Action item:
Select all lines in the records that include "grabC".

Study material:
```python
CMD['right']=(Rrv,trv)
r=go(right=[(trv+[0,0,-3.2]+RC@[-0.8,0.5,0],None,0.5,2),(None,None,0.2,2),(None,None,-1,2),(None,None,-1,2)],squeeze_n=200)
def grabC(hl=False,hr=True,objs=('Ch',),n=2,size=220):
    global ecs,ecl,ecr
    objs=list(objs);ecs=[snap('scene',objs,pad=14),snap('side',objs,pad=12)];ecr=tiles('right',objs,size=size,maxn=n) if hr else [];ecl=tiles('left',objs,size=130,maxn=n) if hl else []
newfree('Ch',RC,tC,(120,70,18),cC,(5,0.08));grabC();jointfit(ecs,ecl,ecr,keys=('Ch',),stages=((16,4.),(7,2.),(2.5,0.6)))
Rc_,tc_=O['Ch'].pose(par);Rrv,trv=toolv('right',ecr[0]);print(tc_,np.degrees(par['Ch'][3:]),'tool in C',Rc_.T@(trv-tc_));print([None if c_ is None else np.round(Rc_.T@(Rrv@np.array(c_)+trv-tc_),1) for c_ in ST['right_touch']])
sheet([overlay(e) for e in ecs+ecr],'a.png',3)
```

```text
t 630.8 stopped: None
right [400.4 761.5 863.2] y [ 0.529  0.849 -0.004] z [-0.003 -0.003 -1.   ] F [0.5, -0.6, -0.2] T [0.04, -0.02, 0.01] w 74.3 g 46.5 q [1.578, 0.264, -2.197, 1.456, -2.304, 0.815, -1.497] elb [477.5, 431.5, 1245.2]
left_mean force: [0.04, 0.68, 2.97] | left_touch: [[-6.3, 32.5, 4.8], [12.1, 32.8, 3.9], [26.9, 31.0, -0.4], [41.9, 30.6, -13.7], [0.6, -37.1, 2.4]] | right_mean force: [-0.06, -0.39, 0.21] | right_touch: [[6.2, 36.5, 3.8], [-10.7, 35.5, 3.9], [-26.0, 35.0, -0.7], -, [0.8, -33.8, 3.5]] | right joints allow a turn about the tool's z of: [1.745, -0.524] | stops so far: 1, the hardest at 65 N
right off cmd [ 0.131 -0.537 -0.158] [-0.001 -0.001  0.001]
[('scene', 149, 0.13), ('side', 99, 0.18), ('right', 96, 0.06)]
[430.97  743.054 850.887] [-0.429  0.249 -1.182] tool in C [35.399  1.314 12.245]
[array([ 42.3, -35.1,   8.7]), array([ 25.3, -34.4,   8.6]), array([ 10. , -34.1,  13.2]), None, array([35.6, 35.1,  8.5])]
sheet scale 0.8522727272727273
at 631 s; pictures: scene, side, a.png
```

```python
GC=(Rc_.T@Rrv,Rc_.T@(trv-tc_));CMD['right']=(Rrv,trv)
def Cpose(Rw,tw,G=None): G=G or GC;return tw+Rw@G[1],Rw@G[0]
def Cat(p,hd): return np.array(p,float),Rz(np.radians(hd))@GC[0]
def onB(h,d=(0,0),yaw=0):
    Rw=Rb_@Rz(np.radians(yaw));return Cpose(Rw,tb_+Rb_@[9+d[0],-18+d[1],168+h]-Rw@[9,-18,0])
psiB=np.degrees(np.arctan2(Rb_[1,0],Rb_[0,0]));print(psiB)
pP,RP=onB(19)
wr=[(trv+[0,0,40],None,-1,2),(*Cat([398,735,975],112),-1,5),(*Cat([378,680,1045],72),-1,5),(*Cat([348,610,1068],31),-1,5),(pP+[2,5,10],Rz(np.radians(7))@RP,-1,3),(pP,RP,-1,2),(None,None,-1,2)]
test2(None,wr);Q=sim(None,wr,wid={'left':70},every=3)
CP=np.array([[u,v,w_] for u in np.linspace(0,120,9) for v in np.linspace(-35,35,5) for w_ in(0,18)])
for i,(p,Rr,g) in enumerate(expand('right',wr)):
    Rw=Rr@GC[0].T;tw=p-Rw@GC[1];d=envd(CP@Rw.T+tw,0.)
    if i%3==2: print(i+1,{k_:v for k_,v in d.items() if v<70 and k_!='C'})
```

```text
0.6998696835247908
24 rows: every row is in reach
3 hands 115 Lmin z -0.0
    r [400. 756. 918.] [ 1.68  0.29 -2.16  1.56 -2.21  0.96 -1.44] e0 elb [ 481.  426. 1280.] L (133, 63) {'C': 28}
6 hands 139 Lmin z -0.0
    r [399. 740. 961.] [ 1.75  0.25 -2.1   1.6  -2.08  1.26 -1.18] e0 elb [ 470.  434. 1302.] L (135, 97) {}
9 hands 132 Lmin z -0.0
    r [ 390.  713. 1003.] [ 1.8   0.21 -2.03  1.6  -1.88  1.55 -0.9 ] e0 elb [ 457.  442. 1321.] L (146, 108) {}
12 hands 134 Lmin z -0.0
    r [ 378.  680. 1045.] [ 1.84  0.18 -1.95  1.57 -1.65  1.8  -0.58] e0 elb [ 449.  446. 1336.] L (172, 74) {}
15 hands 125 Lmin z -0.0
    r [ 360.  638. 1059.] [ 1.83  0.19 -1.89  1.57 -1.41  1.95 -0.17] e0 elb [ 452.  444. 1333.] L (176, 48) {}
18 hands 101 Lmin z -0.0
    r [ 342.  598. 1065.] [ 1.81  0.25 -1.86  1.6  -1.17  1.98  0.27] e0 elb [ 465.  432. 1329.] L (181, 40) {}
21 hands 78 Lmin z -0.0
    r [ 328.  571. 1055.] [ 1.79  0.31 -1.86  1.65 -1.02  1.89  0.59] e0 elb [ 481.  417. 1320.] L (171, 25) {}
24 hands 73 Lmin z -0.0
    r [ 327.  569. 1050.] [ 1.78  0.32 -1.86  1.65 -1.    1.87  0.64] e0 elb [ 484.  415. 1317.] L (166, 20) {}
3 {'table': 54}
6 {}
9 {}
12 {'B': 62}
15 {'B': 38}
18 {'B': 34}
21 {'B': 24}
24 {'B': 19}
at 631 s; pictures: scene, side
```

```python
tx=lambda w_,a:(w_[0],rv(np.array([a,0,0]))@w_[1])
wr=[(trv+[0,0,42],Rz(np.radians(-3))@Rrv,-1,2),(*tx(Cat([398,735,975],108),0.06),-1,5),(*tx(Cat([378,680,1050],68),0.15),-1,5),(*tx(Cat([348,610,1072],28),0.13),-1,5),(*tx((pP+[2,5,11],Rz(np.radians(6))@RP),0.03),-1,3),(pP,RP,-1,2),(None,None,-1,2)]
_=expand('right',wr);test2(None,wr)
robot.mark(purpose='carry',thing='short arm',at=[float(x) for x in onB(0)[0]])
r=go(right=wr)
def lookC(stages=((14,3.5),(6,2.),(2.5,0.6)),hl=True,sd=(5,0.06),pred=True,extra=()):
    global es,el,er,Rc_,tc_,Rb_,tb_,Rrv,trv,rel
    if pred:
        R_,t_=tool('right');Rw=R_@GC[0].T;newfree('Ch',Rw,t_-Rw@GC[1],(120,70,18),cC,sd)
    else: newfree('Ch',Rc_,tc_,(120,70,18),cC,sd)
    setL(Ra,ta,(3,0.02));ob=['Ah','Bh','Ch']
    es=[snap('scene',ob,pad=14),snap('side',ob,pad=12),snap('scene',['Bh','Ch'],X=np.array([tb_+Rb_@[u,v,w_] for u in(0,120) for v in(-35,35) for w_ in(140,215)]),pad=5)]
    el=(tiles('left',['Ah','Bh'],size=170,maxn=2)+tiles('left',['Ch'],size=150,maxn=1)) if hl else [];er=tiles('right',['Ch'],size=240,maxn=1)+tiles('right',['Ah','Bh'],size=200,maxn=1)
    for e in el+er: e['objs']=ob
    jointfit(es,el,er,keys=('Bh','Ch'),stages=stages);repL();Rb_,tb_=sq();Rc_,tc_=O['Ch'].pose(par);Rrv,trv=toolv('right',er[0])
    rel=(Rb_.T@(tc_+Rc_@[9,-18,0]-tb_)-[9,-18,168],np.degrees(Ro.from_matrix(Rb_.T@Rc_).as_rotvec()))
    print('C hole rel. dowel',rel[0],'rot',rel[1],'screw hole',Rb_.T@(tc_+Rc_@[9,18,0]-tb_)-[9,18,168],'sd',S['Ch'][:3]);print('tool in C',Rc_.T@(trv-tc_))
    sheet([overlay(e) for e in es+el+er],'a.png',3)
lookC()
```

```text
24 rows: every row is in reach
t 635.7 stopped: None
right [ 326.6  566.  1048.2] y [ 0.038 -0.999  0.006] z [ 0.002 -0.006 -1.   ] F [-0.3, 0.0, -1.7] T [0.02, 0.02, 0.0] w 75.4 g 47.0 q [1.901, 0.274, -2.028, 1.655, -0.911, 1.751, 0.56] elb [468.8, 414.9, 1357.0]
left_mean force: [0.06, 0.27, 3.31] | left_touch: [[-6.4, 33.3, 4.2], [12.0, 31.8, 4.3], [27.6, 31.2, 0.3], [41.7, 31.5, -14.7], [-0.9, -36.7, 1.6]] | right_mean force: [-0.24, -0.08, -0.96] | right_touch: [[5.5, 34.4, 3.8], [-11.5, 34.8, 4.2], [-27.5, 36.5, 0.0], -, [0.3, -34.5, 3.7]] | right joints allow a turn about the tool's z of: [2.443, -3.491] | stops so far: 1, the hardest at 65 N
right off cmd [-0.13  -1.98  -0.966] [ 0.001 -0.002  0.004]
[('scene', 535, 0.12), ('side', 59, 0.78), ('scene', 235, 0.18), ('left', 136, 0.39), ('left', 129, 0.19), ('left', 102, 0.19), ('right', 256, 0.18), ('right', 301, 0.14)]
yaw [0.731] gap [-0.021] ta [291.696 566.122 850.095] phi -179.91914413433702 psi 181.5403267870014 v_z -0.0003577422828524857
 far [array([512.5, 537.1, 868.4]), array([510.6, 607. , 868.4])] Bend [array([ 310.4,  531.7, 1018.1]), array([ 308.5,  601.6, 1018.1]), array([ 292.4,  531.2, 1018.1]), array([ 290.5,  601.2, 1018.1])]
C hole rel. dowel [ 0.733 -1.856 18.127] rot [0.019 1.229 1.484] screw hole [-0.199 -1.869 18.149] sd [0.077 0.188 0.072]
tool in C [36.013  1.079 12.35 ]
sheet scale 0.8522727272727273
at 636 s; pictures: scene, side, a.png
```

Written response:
def grabC(hl=False,hr=True,objs=('Ch',),n=2,size=220):
newfree('Ch',RC,tC,(120,70,18),cC,(5,0.08));grabC();jointfit(ecs,ecl,ecr,keys=('Ch',),stages=((16,4.),(7,2.),(2.5,0.6)))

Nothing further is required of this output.